Cardinal Newman: Christ hidden and revealed in his disciples

       The light shineth in darkness; and the darkness comprehended it not” John 1:5               

 I say that Christ, the sinless Son of God, might be living now in the world as our next door neighbor, and perhaps we not find it out…

True Christians look just the same to the world as the great mass of what are called respectable people. But in their hearts they are very different. They make no great show. They go on in the same quiet ordinary way as the others, but they are really training to be saints in Heaven. They do all they can to change themselves, to become like God, to obey God, to discipline themselves, to renounce the world; but they do it in secret, both because God tells them to do so, and because they do not like it to be known. Moreover, there are a number of others between these two with more or less worldliness and more or less faith.

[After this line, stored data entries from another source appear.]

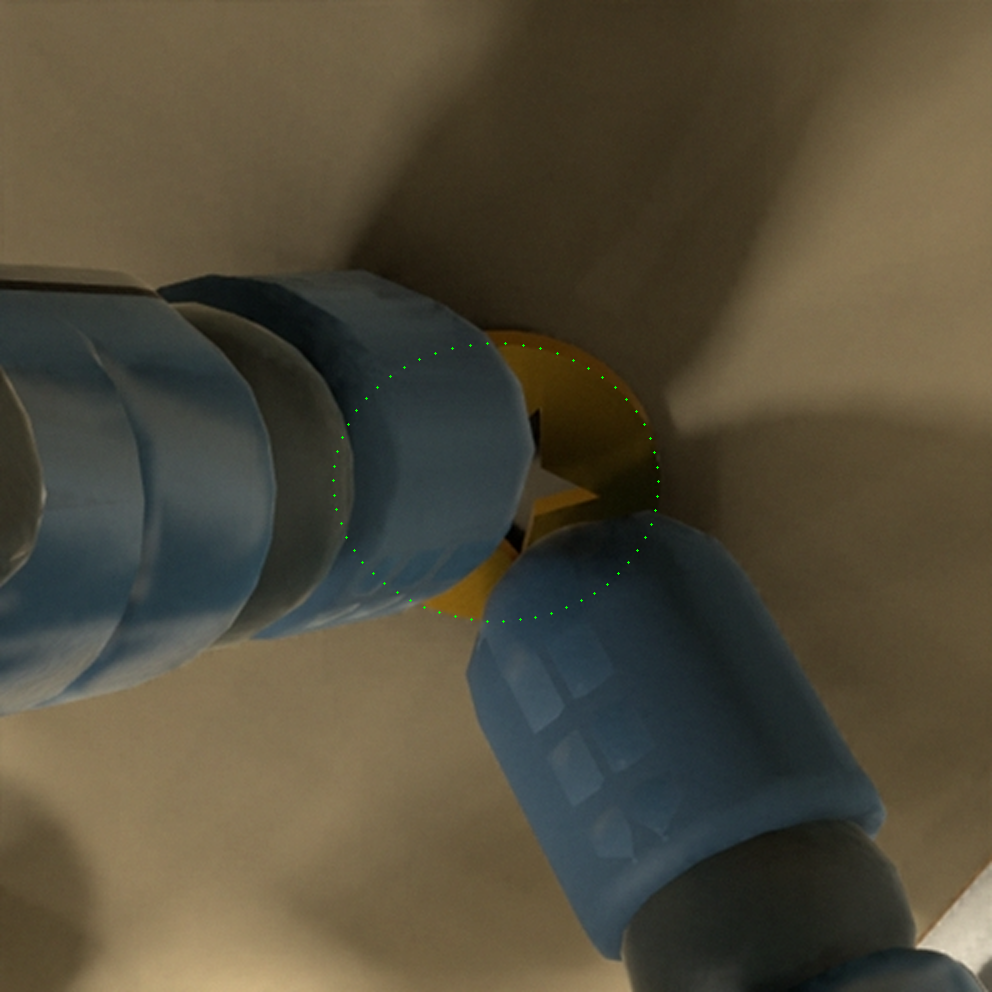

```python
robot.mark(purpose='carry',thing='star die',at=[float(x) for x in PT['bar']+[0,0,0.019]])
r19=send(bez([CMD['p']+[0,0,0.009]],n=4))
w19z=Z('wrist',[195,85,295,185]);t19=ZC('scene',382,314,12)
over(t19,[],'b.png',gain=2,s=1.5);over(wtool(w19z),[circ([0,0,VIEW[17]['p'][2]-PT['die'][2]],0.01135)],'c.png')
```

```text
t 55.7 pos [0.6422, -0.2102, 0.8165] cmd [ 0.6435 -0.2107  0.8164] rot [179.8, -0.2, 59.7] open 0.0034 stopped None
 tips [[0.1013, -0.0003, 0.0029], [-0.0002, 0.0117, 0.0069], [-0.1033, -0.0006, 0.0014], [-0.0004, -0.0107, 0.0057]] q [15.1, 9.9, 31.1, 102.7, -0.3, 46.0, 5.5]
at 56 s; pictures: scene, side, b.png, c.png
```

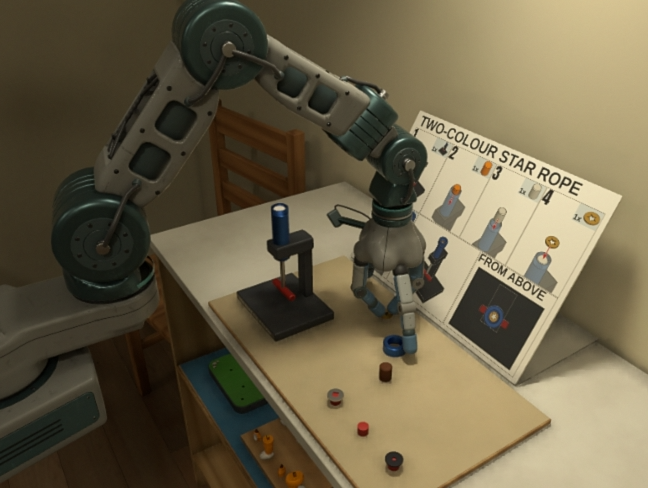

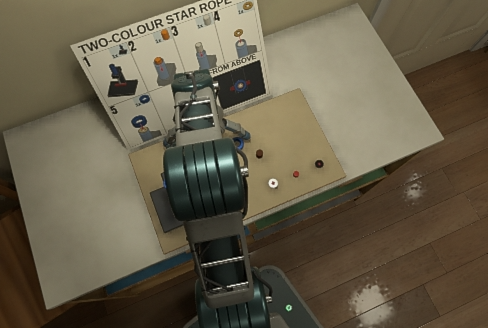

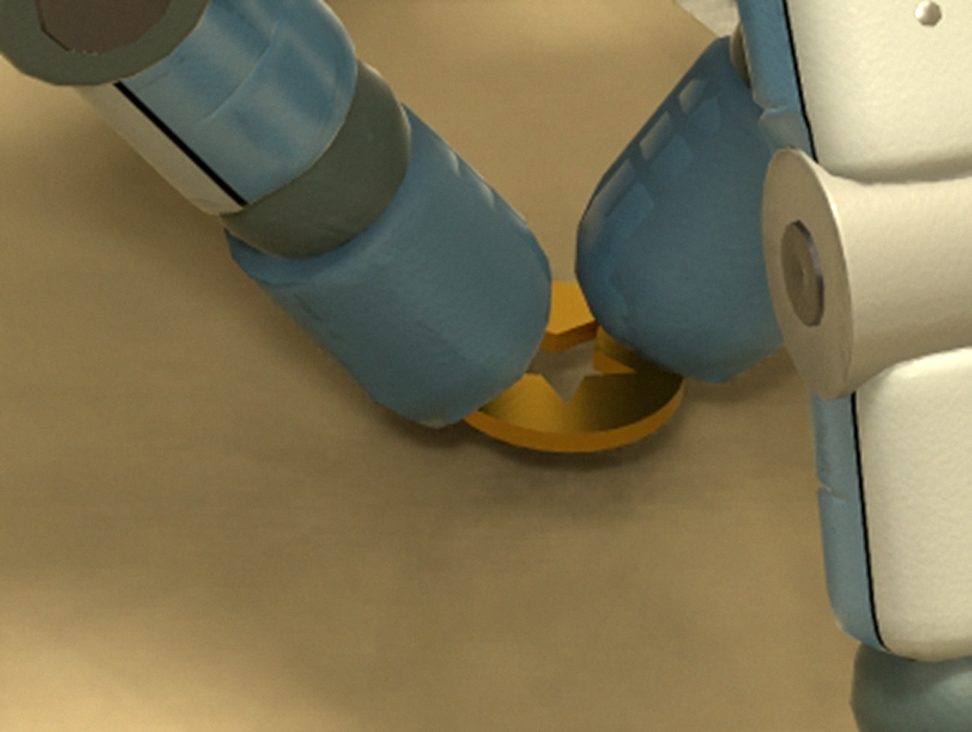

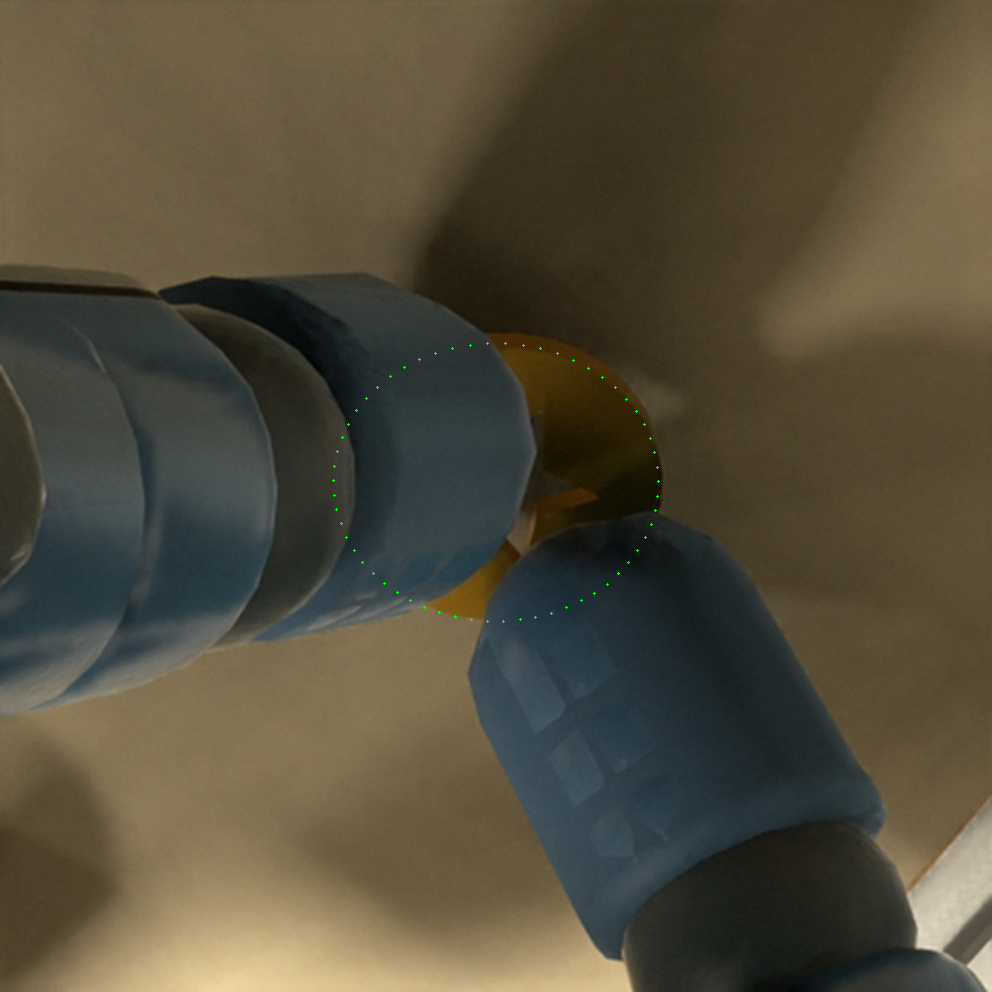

Yet they all look about the same to common eyes, because true religion is a hidden thing in the heart: though it cannot exist without deeds, yet these for the most part are secret deeds, secret charities, secret prayers, secret self denials, secret struggles, secret victories…

 And yet, though we have no right to judge others, but must leave this to God, it is very certain that a really holy person, a true saint, though he looks like other people, still has a sort of secret power in him to attract others to himself who are like-minded. To influence all who have anything in them like him.  And thus it often becomes the test; whether we are like minded with the saints of God, whether they have an influence over us. And though we seldom have means of knowing at the time who are God’s own saints, yet when all is over we have; and then on looking back at the past, perhaps after they are dead and gone, if we knew them we may ask ourselves what power they had over us, whether they attracted us, influenced us, humbled us, whether they made our hearts burn within us. And alas! too often we shall find that we were close to them, had means of knowing them and knew them not, and that is a heavy condemnation upon us, indeed…

The holier a man is the less he is understood by the men of the world. All who have a spark of living faith will understand him in a measure.  The holier he is they will for the most part be attracted the more; but those who serve the world will be blind to him, scorn and dislike him, the holier he is….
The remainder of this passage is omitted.